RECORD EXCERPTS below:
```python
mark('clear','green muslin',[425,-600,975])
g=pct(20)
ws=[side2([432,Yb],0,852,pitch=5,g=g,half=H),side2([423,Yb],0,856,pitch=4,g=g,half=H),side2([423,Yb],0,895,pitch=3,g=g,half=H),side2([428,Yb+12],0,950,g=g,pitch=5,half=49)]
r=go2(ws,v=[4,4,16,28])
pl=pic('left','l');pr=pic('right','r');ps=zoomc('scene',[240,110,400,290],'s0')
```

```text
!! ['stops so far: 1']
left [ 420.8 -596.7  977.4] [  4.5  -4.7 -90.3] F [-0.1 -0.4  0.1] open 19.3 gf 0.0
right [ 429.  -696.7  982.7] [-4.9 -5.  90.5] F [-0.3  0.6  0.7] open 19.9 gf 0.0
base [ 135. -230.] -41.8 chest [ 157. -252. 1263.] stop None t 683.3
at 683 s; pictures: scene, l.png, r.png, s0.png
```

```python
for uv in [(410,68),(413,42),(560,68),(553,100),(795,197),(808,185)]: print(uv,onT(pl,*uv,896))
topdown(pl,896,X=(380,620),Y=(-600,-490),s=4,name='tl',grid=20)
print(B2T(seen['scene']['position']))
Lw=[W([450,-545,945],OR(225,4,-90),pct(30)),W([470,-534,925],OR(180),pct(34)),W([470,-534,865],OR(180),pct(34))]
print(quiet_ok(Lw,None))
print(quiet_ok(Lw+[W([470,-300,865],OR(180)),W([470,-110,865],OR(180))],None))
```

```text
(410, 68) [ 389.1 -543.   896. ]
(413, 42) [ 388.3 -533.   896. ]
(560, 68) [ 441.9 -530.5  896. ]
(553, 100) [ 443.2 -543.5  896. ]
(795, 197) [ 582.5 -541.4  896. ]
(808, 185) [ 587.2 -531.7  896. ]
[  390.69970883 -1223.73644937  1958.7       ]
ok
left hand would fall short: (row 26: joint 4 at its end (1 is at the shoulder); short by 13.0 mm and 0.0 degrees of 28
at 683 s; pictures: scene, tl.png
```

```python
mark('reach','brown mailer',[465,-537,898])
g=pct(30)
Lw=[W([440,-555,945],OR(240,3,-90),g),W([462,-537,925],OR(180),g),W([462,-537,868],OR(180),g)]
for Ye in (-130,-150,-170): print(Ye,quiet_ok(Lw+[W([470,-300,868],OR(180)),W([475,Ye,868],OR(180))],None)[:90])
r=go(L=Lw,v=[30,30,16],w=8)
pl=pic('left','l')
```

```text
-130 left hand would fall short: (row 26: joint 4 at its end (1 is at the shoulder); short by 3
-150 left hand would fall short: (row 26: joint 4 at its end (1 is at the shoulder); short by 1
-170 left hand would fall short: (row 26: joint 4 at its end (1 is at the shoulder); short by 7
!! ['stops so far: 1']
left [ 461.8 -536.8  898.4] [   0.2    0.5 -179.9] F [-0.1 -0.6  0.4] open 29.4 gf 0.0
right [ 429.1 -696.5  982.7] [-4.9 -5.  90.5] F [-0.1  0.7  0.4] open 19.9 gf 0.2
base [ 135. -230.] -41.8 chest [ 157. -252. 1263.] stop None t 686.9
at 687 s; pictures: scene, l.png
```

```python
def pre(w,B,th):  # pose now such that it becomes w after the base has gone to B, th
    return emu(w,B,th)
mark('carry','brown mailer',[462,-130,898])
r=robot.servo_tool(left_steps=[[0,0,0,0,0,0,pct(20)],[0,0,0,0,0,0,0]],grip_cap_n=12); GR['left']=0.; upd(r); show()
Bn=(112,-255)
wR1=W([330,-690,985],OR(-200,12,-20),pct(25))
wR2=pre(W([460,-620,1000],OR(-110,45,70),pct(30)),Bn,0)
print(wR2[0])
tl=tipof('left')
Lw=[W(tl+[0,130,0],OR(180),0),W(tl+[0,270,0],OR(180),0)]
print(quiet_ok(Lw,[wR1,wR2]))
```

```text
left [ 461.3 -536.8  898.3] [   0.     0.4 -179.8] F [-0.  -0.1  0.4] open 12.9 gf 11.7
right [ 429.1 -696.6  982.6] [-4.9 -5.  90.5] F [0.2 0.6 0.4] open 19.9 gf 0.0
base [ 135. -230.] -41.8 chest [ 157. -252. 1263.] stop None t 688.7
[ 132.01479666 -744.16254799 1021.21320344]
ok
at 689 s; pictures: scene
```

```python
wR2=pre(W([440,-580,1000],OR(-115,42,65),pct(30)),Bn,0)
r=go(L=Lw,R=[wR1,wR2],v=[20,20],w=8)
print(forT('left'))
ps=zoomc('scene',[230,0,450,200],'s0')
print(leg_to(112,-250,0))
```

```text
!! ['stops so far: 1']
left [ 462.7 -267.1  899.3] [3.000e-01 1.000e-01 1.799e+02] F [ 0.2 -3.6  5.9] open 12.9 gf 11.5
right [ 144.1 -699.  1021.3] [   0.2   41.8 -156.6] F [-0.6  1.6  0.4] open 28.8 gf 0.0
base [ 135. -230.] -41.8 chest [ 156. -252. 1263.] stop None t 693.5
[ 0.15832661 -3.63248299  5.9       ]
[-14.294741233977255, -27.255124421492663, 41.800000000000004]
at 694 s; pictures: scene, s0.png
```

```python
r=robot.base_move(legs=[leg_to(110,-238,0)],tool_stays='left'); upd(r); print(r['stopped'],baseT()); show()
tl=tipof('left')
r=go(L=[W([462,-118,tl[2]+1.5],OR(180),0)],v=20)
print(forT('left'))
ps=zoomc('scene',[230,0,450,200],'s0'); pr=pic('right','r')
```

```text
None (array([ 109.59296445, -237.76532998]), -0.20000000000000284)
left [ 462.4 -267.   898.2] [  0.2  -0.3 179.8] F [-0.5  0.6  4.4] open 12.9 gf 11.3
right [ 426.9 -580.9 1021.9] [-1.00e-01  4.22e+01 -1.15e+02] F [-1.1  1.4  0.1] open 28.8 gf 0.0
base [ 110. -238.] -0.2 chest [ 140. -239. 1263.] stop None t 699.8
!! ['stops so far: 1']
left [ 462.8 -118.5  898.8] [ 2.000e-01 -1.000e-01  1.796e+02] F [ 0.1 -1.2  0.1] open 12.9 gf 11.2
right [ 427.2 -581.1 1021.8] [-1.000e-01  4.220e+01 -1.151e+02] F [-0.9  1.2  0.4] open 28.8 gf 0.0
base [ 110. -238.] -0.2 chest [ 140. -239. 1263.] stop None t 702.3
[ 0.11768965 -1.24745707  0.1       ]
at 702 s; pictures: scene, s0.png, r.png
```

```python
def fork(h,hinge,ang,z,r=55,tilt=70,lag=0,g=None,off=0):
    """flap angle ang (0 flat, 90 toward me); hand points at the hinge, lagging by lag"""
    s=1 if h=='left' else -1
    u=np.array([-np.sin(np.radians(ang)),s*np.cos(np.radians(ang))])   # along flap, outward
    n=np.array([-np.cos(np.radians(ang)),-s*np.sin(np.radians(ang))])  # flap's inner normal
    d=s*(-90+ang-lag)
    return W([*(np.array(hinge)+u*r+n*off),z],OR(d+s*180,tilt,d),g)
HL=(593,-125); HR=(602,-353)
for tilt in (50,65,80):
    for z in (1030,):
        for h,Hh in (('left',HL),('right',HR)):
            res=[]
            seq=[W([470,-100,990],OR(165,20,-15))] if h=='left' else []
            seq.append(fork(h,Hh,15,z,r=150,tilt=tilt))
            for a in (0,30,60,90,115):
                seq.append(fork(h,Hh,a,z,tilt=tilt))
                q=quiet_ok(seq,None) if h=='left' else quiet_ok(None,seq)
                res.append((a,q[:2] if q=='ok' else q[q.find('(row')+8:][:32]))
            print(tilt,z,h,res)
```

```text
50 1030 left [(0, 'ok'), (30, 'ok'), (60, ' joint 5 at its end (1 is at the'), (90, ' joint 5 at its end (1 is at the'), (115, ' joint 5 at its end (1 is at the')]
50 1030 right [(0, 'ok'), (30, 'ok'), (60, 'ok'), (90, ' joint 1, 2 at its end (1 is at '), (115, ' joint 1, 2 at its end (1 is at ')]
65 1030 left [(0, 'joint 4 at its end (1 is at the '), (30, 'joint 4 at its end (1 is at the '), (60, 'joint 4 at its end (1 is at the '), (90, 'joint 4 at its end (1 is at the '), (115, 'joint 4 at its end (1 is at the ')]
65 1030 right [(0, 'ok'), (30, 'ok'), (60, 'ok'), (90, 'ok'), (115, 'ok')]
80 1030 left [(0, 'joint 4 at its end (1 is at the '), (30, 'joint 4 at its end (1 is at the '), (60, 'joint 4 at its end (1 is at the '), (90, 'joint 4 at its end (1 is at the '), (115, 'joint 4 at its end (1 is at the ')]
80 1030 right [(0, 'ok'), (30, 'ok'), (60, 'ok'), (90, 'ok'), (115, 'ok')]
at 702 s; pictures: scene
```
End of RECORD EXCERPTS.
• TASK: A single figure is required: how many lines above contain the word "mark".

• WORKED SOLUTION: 3